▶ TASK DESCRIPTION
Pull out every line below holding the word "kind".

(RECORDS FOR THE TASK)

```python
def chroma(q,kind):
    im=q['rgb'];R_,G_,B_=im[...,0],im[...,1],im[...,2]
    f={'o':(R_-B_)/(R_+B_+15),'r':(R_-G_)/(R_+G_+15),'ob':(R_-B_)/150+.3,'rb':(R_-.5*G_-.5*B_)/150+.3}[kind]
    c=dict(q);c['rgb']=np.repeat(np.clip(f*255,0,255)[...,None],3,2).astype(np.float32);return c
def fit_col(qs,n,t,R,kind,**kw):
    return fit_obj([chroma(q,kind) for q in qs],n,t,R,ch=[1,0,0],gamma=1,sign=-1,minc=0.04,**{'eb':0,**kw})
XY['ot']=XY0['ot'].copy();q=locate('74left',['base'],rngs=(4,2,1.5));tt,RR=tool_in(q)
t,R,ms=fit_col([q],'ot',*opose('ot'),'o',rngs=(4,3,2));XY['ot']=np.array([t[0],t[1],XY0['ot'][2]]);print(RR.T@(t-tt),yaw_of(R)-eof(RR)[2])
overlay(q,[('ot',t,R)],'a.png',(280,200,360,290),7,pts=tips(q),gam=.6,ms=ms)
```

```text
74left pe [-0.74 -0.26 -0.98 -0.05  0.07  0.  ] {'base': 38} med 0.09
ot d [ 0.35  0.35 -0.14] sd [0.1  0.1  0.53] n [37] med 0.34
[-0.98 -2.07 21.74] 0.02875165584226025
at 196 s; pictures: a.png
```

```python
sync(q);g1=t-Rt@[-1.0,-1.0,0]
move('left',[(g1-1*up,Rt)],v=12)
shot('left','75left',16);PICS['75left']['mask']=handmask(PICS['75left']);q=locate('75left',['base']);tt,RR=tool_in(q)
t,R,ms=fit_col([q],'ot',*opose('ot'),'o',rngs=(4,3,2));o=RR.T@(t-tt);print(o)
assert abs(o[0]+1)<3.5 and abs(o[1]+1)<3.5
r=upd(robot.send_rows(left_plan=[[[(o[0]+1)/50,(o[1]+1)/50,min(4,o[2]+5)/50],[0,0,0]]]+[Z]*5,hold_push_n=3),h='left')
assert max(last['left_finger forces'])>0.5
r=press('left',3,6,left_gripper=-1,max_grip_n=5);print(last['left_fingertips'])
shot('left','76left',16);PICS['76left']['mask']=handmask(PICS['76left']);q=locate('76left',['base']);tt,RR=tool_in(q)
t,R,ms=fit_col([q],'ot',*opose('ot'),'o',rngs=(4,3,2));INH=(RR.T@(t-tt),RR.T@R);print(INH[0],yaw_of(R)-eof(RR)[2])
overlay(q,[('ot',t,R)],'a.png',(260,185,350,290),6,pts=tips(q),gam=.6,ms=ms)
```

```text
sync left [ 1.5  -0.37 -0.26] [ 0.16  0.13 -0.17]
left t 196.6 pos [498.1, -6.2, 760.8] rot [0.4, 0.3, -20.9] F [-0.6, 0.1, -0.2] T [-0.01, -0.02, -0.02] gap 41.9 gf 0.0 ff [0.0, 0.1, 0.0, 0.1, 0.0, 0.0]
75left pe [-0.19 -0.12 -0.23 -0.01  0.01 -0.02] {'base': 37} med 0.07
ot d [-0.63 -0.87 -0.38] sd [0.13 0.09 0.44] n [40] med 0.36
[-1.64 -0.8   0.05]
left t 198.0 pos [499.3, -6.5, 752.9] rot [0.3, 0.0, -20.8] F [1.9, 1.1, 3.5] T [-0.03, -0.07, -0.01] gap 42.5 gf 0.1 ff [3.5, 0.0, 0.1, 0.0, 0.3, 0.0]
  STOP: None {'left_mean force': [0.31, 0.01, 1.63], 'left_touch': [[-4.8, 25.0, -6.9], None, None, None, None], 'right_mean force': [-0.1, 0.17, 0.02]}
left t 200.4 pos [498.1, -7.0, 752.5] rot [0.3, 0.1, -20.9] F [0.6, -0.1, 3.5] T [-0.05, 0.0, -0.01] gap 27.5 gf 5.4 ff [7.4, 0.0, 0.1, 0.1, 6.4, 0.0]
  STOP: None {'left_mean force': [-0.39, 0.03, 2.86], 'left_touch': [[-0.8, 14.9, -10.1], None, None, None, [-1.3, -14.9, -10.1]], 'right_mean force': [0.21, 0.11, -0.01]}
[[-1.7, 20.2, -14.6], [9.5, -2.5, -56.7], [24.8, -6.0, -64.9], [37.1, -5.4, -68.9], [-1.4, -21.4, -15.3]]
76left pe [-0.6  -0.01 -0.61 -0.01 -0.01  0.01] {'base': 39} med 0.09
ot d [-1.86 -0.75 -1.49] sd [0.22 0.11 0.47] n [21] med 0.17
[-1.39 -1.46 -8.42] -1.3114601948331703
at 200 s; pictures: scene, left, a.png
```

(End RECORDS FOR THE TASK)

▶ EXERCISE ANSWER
def chroma(q,kind):
    f={'o':(R_-B_)/(R_+B_+15),'r':(R_-G_)/(R_+G_+15),'ob':(R_-B_)/150+.3,'rb':(R_-.5*G_-.5*B_)/150+.3}[kind]
def fit_col(qs,n,t,R,kind,**kw):
    return fit_obj([chroma(q,kind) for q in qs],n,t,R,ch=[1,0,0],gamma=1,sign=-1,minc=0.04,**{'eb':0,**kw})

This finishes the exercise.